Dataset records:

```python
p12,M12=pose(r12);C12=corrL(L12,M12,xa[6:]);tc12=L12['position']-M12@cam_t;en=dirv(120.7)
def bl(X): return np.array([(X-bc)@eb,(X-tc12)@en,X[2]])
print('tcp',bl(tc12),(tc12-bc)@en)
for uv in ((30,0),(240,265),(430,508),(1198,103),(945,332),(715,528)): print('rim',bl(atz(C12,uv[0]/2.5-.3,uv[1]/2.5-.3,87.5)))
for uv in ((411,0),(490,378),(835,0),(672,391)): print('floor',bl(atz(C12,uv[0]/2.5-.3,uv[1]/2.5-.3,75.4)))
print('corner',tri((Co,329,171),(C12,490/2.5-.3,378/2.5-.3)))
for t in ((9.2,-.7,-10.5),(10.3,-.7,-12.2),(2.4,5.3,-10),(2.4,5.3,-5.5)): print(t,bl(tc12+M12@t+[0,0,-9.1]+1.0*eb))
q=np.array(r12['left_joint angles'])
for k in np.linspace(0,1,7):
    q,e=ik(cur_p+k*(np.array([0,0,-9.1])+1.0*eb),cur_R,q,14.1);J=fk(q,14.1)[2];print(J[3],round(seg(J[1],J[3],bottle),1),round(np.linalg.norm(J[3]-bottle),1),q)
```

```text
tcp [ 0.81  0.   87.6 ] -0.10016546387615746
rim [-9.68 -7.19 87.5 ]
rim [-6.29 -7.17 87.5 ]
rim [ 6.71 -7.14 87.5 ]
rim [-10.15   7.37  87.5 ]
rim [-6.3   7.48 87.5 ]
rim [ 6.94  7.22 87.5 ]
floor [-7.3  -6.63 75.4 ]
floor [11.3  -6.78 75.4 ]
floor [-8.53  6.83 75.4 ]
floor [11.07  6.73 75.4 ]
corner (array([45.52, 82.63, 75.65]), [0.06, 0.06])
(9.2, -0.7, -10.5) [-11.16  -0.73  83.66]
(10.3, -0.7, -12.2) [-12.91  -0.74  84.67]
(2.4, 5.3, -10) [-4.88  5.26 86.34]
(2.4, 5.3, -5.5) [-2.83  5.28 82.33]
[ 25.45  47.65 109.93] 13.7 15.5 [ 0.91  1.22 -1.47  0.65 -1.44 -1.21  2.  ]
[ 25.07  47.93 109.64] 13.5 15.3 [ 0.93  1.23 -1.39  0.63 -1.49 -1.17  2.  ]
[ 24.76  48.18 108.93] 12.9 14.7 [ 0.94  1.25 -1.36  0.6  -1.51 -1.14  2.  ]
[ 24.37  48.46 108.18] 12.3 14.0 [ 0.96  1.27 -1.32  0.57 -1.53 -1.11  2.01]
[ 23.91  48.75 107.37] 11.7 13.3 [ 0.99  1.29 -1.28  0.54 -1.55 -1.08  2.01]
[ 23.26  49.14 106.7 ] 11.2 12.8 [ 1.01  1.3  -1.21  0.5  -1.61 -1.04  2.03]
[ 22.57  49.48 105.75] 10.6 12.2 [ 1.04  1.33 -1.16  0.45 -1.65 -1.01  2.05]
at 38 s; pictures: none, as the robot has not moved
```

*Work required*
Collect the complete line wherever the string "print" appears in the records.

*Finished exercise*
print('tcp',bl(tc12),(tc12-bc)@en)
for uv in ((30,0),(240,265),(430,508),(1198,103),(945,332),(715,528)): print('rim',bl(atz(C12,uv[0]/2.5-.3,uv[1]/2.5-.3,87.5)))
for uv in ((411,0),(490,378),(835,0),(672,391)): print('floor',bl(atz(C12,uv[0]/2.5-.3,uv[1]/2.5-.3,75.4)))
print('corner',tri((Co,329,171),(C12,490/2.5-.3,378/2.5-.3)))
for t in ((9.2,-.7,-10.5),(10.3,-.7,-12.2),(2.4,5.3,-10),(2.4,5.3,-5.5)): print(t,bl(tc12+M12@t+[0,0,-9.1]+1.0*eb))
    q,e=ik(cur_p+k*(np.array([0,0,-9.1])+1.0*eb),cur_R,q,14.1);J=fk(q,14.1)[2];print(J[3],round(seg(J[1],J[3],bottle),1),round(np.linalg.norm(J[3]-bottle),1),q)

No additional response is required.